I then spend time on the latest pattern I’m designing (I’ll talk about design process in a later post). I open up the chart editor and the spreadsheet. Depending upon the complexity of the design, I can spend a fortnight crunching numbers before it is time to start writing a pattern. I spend lunchtime catching up with social media – some people regard it as marketing but I think of social media as a great way to have social interactions with great people without leaving the house. Twitter is a lifeline of joy when you work on your own.

After lunch, I get back to my spreadsheets and my number crunching. I make sure to transfer key numbers from my spreadsheet to a pattern template so I can tell if a pattern makes narrative sense (no need to start talking about neckline numbers when people are still working the bottom rib – even if I need to know the basic neckline numbers at this stage). I double-check the chart in my chart editor and may correct the stitch pattern, so it will work with armhole shaping further up. Spreadsheets are magic, I tell you. I may also be working on other people’s patterns as a technical editor.

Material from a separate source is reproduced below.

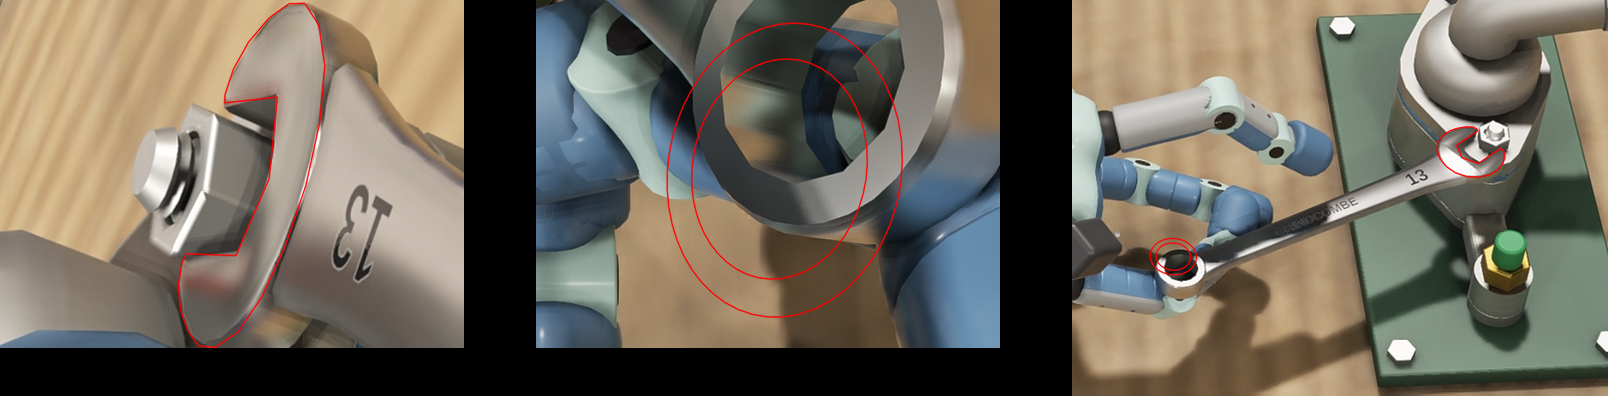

I dip into social media and check my email to make sure I am not missing any urgent business. A yarn company may have emailed me to let me know they are out of a shade I wanted for a future design, and I have to open up my design proposal to see what I could use instead. A customer may have emailed me about problems buying the pattern and I have to liaise with Ravelry and LoveKnitting to solve the customer’s problems. I try to get on top of emails by 4pm.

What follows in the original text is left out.